Con 5 lenguas cooficiales reconocidas en la constitución (catalán, valenciano, euskera, gallego y aranés), España es uno de los territorios más diversos de Europa cuando hablamos de lingüística. Esa riqueza convive con una realidad cada vez mas preocupante. Muchas de sus lenguas, incluidas y con más razón las minoritarias sin reconocimiento legal como el bable, atraviesan un momento crítico.
Aunque en el debate público siempre se mencionen el euskera, el catalán o el gallego, existe un grupo de lenguas que se mantienen casi invisibles, sin protección institucional y ausentes en la mayor parte de estadísticas oficiales. Por primera vez, y esperemos que no por última, se le va a dar voz a estas variedades lingüísticas que durante años convivieron en nuestra sociedad.

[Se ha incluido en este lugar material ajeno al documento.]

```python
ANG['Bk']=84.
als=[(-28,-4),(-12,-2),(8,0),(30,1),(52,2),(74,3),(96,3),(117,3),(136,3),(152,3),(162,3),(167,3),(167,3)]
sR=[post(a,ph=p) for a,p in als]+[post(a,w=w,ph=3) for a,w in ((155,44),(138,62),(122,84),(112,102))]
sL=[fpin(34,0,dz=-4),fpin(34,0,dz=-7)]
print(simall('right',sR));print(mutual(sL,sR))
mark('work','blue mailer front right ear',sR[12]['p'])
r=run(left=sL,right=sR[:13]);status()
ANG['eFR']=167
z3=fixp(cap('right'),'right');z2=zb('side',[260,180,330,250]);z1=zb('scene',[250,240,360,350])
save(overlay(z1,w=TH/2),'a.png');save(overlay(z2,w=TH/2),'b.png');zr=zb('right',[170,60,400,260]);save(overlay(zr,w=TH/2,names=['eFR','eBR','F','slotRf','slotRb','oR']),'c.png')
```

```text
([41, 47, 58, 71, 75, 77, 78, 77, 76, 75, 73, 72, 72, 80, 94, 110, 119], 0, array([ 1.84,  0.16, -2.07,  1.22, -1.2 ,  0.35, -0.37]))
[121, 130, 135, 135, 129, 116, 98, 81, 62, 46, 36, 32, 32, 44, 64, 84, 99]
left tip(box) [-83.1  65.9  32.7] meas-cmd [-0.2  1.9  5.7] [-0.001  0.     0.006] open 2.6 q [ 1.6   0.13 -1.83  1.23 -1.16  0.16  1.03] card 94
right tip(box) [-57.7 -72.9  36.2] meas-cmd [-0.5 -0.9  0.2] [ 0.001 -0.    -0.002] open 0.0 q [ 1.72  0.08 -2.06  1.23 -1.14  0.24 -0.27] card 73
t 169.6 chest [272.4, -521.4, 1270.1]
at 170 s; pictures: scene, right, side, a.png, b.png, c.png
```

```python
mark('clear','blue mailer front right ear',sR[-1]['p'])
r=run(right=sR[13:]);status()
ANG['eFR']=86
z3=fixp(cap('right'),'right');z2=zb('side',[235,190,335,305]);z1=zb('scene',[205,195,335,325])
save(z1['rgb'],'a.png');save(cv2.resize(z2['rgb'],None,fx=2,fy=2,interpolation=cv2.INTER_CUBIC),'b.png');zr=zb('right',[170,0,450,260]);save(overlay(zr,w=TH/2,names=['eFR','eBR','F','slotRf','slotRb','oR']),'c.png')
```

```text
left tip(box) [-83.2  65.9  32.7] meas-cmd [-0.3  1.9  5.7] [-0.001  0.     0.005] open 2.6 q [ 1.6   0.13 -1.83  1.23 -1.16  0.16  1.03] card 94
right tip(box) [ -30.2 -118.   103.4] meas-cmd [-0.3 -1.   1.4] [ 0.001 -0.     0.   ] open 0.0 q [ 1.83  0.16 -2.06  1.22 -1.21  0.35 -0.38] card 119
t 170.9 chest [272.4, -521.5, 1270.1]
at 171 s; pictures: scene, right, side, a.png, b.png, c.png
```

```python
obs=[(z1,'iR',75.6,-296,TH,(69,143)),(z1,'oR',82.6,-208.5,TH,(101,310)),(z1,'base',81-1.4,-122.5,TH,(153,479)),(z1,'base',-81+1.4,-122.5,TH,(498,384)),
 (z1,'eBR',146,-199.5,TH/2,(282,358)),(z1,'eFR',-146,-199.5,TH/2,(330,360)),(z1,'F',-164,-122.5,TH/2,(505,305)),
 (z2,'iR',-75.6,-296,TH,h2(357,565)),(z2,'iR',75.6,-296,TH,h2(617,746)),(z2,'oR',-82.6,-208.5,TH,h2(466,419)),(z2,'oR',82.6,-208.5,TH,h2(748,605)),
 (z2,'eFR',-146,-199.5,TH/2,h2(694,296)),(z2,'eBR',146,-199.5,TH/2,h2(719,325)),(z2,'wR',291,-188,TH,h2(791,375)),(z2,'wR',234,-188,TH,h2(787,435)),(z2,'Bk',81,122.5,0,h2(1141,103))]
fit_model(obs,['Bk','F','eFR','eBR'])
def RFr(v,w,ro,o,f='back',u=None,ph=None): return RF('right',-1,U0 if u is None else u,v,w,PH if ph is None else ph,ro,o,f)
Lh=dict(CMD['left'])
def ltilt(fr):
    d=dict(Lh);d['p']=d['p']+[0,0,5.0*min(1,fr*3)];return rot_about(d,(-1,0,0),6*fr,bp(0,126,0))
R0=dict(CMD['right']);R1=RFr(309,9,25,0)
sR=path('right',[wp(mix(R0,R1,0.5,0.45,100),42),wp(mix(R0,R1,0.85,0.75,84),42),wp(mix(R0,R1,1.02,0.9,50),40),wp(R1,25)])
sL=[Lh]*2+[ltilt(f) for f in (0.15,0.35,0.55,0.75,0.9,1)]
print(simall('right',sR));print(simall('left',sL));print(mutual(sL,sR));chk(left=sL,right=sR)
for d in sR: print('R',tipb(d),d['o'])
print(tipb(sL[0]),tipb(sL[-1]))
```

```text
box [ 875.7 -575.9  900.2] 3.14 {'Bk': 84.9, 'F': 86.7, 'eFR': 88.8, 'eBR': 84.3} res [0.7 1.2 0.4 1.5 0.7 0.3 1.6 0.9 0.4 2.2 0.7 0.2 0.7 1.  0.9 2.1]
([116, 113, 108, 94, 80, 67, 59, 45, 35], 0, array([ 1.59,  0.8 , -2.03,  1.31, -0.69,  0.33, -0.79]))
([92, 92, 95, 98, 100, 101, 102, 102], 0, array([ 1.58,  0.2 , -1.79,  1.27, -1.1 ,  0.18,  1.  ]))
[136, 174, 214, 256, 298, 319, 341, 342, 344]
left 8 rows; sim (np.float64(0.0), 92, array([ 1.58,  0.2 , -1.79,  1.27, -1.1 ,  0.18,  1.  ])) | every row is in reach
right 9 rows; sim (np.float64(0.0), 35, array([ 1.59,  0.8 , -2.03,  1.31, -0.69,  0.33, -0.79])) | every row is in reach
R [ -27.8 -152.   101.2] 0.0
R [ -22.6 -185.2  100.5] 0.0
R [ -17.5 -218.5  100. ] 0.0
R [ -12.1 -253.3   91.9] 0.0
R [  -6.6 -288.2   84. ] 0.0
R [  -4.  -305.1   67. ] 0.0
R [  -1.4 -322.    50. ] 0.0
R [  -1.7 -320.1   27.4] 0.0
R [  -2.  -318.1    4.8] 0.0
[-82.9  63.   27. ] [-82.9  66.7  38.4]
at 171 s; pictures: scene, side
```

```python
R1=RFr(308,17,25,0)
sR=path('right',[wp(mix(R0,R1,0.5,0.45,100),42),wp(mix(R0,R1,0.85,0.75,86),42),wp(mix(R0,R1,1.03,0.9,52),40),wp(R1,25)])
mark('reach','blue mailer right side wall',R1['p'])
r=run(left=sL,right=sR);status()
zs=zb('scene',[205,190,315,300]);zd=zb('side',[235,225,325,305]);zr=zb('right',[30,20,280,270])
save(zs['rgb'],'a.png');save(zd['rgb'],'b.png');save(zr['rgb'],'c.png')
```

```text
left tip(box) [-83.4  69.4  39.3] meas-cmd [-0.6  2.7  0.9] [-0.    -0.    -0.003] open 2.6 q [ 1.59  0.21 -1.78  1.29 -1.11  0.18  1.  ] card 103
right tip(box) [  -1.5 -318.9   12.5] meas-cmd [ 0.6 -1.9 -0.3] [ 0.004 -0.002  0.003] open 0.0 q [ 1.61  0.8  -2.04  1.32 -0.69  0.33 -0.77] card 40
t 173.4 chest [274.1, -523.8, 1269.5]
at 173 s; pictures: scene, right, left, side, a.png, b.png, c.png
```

Mientras que las lenguas cooficiales mantienen un número considerable de hablantes, las lenguas históricas del norte y oeste peninsular presentan un escenario mucho más complicado. Como el asturleonés, hablado en Asturias, León y Zamora, que reúne hoy un porcentaje muy reducido de hablantes habituales siendo en su mayoría personas mayores. (En el siguiente mapa, las cifras del habla del Bable (Variante del Asturleonés) en las provincias de León y Zamora vienen en conjunto)
La transmisión familiar, ha sido clave en la supervivencia de cualquier idioma, sin embargo, esta se ha desplomado. Por ejemplo, únicamente 39 personas, todas ellas de más de 65 años, utilizan el aragonés como lengua principal en la comarca aragonesa de Ribagorza (12.594 hab.), según una encuesta de usos lingüísticos del Gobierno de Aragón, su principal foco se encuentra en comarcas del pirineo oscense, pero su presencia en las tres capitales aragonesas es casi inexistente. Con el extremeño, sucede algo parecido, ya que persiste mínimamente en las localidades norteñas de Cáceres.
Aquellas lenguas que gozan del apoyo institucional han resistido mejor este declive con trayectorias algo distintas. Existen casos, como el de Navarra, en el que el número de vascoparlantes supera el 80% en 20 de los 64 municipios que se encuentran en la zona vascófona, según una encuesta realizada por (na)stat, mientras que, en Pamplona, pese a situarse en zona mixta, el porcentaje de vascoparlantes continúa aumentando año tras año gracias al plan lingüístico del Gobierno de Navarra.
Estos datos ponen de manifiesto que la supervivencia de una lengua no depende únicamente del número de hablantes, si no de las políticas públicas que permiten su desarrollo y persistencia en la sociedad. En aquellas zonas en los que existe una oferta educativa y un uso y defensa por parte de las instituciones, las posibilidades de mantener las lenguas se multiplican. Tanto el catalán, como el valenciano, el euskera y el gallego tienen a su espalda unas políticas lingüísticas que respaldan y defienden el derecho de los ciudadanos de conocerlas.
Durante décadas, estas lenguas no reconocidas oficialmente han quedado fuera de las investigaciones oficiales. Y es por eso por lo que se hace tan complicado estimar el uso de estas lenguas en este reportaje. La ausencia de estadísticas actualizadas hace que sea muy difícil evaluar la situación real de lenguas como el aragonés, el extremeño y tanto el asturleonés como sus variantes.
Las lenguas minoritarias no son solo un vehículo de comunicación, representan la identidad de nuestras culturas e identidad, una forma de mantener quienes fuimos alguna vez, donde la lucha por su supervivencia supone poder evitar la pérdida de un patrimonio inmaterial único en Europa.